2 12 Monkeys Has Memorable Characters & Great Character Development
One of the best things about Star Trek has always been its characters, and the return of some of these beloved characters in Picard season 3 helped make the season such a success. While the plot of 12 Monkeys is full of action and twists and turns, it’s the characters that make the show work as well as it does. Throughout the show’s four seasons, the characters grow and change, with friends becoming enemies and enemies becoming friends. James Cole starts this journey because he wants redemption from the actions of his past, but he forms important new connections with people along the way.
Cassie begins the series out of her depth, as she struggles to comprehend that a time traveler came to her for help preventing the plague, but she truly comes into her own as the show progresses. Emily Hampshire often steals the show as Jennifer Goines, the troubled math genius who begins the show in a psychiatric facility. Todd Stashwick’s Deacon also becomes a fan favorite, but he begins the series as the ruthless leader of a group of scavengers in the devastated future. These characters make an odd group, but somehow, they all come together to save the world.
1 Picard Season 3 Contains Several 12 Monkeys Easter Eggs
Aside from the actors who made the jump from 12 Monkeys to Star Trek: Picard, Matalas couldn’t help but include some hidden references to his previous sci-fi show. In Picard season 3, episode 2, “Disengage,” Captain Shaw calls out Jack Crusher (Ed Speleer) for being a conman and having various aliases. One of these aliases is James Cole, the name of Aaron Stanford’s character in 12 Monkeys. In a slightly more hidden reference, the drug created by Ferengi dealer Sneed (played by Stanford) is called “splinter,” which was the term used for time traveling in 12 Monkeys.
12 Monkeys and Star Trek: Picard season 3 also look visually similar in many ways, likely because, in addition to Matalas, several producers and other crew members worked on both shows.
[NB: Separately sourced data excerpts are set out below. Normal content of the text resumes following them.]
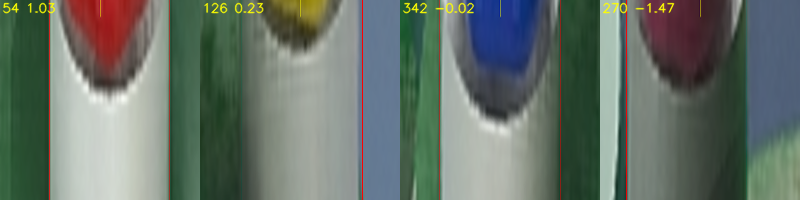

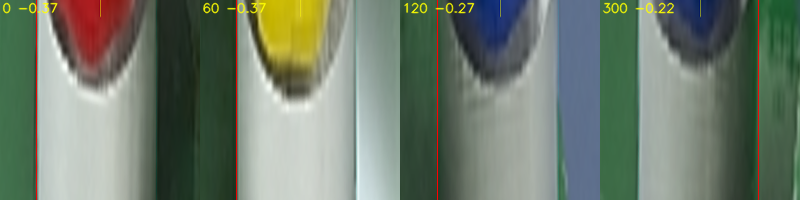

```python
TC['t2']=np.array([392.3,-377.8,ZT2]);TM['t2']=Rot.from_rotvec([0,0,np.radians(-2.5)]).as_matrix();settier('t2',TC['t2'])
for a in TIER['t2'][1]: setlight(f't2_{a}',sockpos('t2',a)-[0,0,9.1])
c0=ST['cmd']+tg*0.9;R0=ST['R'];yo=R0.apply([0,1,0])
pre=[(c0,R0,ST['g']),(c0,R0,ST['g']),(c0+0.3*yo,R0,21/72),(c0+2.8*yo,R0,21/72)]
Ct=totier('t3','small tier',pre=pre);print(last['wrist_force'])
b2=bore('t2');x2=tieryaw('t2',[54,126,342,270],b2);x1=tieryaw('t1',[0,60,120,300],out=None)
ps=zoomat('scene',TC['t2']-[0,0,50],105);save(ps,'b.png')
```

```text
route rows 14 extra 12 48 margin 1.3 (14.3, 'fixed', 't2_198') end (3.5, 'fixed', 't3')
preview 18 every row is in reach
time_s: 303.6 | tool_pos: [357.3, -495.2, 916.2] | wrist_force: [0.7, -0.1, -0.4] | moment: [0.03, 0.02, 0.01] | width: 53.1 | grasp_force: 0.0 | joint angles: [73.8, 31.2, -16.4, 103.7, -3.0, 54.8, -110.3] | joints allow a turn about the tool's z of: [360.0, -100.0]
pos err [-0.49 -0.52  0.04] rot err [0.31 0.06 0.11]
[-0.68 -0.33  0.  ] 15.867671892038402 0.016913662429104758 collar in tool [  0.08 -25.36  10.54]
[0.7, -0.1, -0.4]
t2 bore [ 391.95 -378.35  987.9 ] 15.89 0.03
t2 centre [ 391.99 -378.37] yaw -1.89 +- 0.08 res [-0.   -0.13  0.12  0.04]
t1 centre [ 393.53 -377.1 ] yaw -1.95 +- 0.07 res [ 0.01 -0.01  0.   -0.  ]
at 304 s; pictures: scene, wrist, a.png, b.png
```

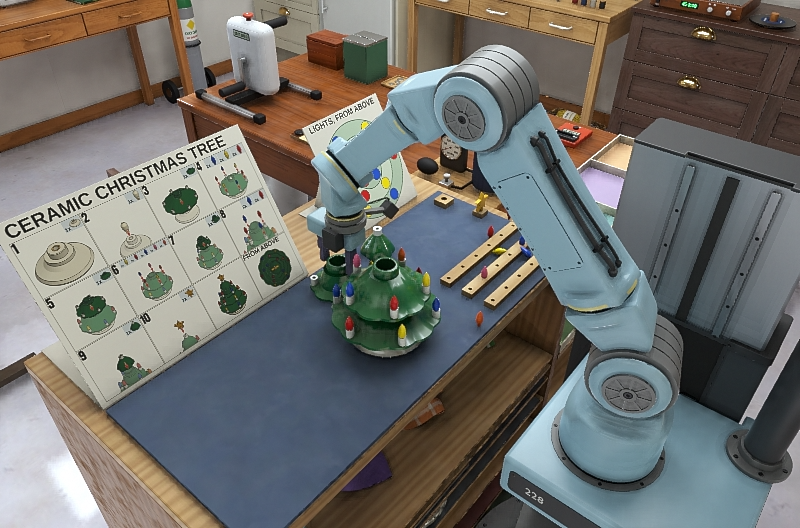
In Star Trek: Picard season 3, episode 5, “Imposters,” Captain Shaw hums Simple Minds’ “Don’t You (Forget About Me)” as he escorts Admiral Picard and Captain William Riker (Jonathan Frakes) in a turbolift. Todd Stashwick’s character Deacon often sang this song in 12 Monkeys. As Terry Matalas also served as showrunner for Picard season 2, several references pop up in that season as well, often hidden in lines of dialogue and names of locations. Whether you’re looking for a new show to check out or just want to understand all of the Easter eggs in Star Trek: Picard, Matalas’ 12 Monkeys is a truly phenomenal, underrated gem of a sci-fi show.